Oct 142014
 

edbroomEd Broom works in IT but tells his kids that he’s a lighthouse keeper. In 2007 he won the inaugural Ip-art Short Story contest and has been trying to capture that feeling ever since. He lives in Ipswich, Suffolk, and will do most things for a bag of marshmallows, preferably Rocky Mountain.

Ed won the 2014 Let’s Talk Short Story competition. Read his excellent (semi-autobiographical?!) winning entry, A Few May Yet Be Saved.

Check out Ed’s website www.freston.net (be careful, you could get lost in here for days), or follow him on Twitter.

I asked Ed about his Micro Bookends 1.01 winning story (Ed has very kindly agreed to judge this week’s contest, so pay attention):

So, great story. How did you get there from the prompt and bookends? Too kind! Max Born introduced me to his physics buddies and the Nobel Prize, and it fell into place once Bob Hope agreed to compere.

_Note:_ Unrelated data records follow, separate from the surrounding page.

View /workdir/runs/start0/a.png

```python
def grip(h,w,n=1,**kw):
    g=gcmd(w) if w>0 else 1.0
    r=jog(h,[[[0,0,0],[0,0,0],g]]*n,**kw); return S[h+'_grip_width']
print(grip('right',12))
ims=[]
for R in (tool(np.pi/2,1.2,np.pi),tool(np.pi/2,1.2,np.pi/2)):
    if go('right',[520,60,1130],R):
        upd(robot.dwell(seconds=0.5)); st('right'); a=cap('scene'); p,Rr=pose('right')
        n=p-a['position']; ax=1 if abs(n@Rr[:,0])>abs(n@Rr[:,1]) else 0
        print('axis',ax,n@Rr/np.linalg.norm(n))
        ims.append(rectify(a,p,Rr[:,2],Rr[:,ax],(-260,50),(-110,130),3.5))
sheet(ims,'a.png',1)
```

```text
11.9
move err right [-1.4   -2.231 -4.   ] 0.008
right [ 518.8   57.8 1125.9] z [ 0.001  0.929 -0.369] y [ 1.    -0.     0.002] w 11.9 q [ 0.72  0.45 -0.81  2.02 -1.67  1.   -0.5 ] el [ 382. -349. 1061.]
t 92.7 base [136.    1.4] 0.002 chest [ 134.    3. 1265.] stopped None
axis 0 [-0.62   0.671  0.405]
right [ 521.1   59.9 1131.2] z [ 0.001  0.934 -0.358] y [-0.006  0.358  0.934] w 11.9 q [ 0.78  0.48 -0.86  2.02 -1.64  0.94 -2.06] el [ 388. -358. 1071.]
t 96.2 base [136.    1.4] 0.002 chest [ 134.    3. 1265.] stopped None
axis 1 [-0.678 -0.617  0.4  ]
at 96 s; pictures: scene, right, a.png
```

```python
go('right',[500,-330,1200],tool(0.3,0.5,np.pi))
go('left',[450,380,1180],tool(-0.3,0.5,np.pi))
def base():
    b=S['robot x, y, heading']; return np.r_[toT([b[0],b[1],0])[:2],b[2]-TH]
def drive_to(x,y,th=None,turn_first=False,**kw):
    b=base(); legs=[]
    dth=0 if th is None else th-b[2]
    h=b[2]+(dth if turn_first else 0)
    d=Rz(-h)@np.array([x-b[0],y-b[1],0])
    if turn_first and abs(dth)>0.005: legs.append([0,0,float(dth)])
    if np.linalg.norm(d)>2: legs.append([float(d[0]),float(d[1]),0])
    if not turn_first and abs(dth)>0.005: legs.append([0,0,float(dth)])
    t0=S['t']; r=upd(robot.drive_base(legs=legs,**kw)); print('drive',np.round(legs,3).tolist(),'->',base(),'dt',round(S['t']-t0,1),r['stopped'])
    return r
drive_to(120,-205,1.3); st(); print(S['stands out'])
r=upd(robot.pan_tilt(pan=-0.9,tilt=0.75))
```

100 words ain’t many. How do you fit a story into so few words? Write, edit, cut. Be brutal. Rinse & repeat.

Why do you like flash fiction? One side of paper equals my attention span.

Been writing long? Fiction since 2007.

You write anything else? Blogging since 2000. These days mostly cafe reviews and, er, write-ups of ping pong games {MB: go read some. Seriously, go read some.}

Any advice for other flash writers? Force the reader to figure out what’s going on.

Any interesting writerly projects in the pipeline? To paraphrase Steven Wright: “I’m writing a novella. I’ve got the page numbers done.”

I just finished reading a book. Can you recommend another? The Windup Girl by Paolo Bacigalupi.